For all that Jelnick has contributed to UHS, she is most thankful for what the school has given her. “Truthfully, I grew up at Uni. I started when I was 21, and I had multiple broken hearts, had three kids and buried two parents during my time here. I figured out how to be a professional woman, found my voice as a writer and became a sort of political activist for education here.” She says that no matter what your profession, her most important advice to anyone is to eagerly seek out mentors.
She said, “You have to surround yourself with people who will mentor you. I had wonderful mentors early on to show me how to do things like work full time and raise three kids. How do you bury your father and come back to teach Othello on Monday morning? How does that work? I had people all around me who showed me how.”
She said the biggest mistake people make is thinking they no longer need a mentor. She said, “Don’t ever think ‘Oh I’m done. I’ve been doing this for five years, I don’t need mentors.’” She cited Mr. Mike Gerakos (Activities Director) as one of the most important mentors in her career despite the fact that she started working with him only three years ago at 53 years old. She said, “[Gerakos] had something new to offer me, something to help me realize my capacity for service and love. That’s something I had not fully appreciated before working with him.”
She says, however, that her most important mentors “have been, from the beginning, my students. They are my most important teachers, my most important guides. I’m in education for them so they give me the most important information about the work I do and about who I am as a person.” She disagrees with the cliche that ‘Students keep you young,’ saying that “they really wear you out,” but what she loves about students is that “they aren’t jaded or cynical or bitter or tired, and to spend my days around that kind of positive energy, and hopefulness, and promise and tomorrow gives me an optimism and energy.”
When asked about her moving to Portola and what traditions she intends to bring with her from UHS, she said, “I want the kids at Portola to create their own sense of community and self, but the one thing I would love to just magically bottle up and give is the student spirit [at UHS] which is unequaled. It’s unparalleled anywhere, but other than that, Portola’s traditions have to be theirs. That’s why Uni’s culture is as amazing as it is; it’s created by the students.”

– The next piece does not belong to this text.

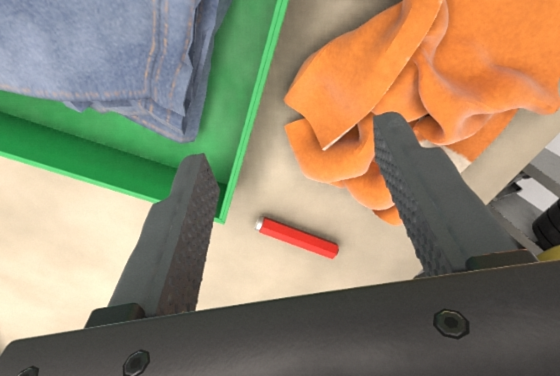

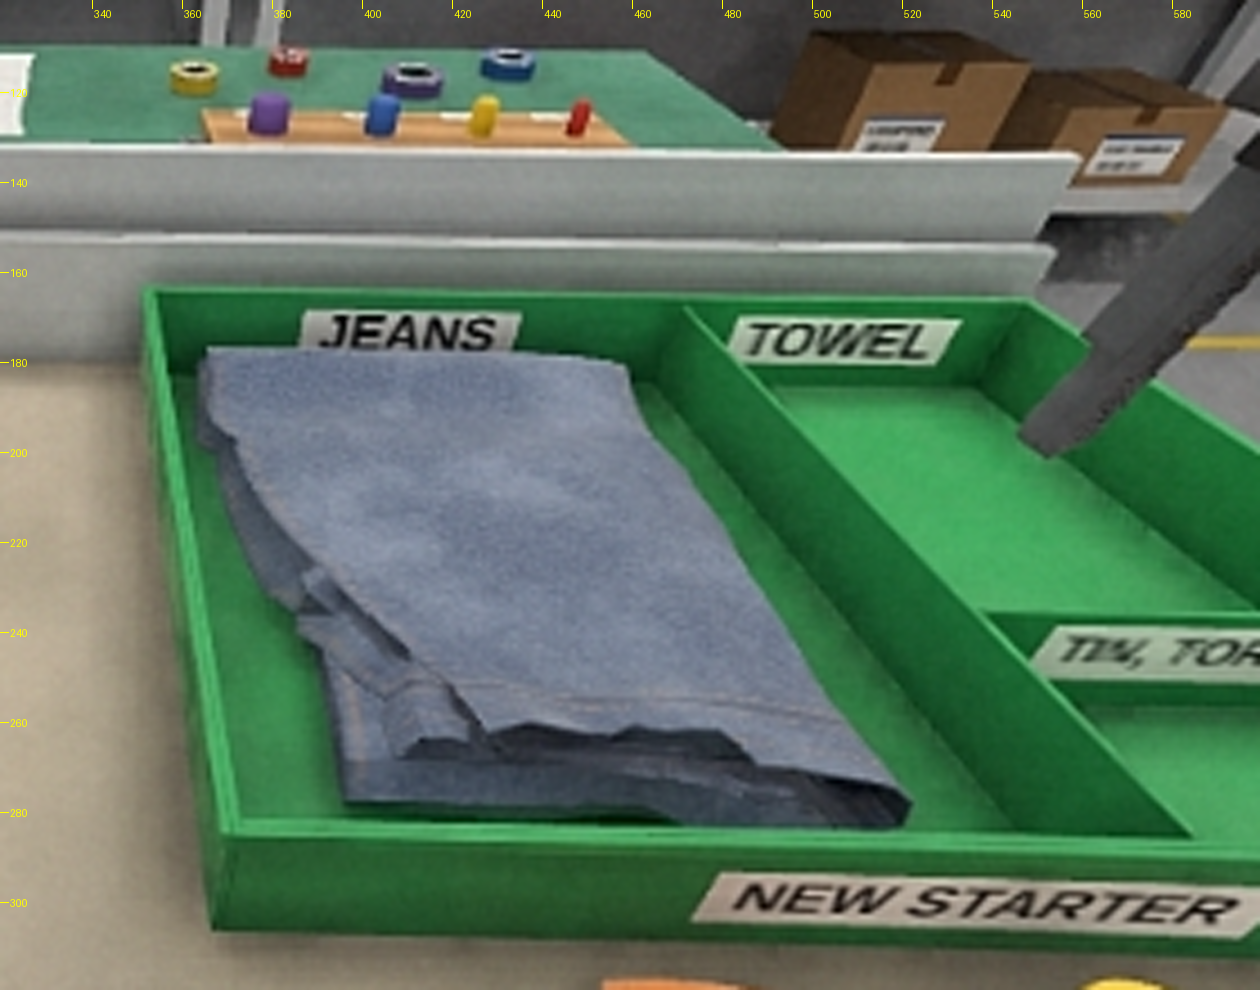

When asked what she wants from her career now as she moves on to Portola, Jelnick said, “Honestly, I think right now, I want it to distract me. I think if I left Uni now, to be completely done, it would crush me.” She visibly chokes up at this idea before comparing her leaving UHS to “infidelity.” She said, “some of my colleagues have an attitude of ‘how can you betray,’ and I think it’s sort of true. I’ve been saying lately to myself that [moving to Portola] is my tryst in my old age; it’s my exciting affair to distract me from the fact that my real love story [with UHS] is coming to an end.”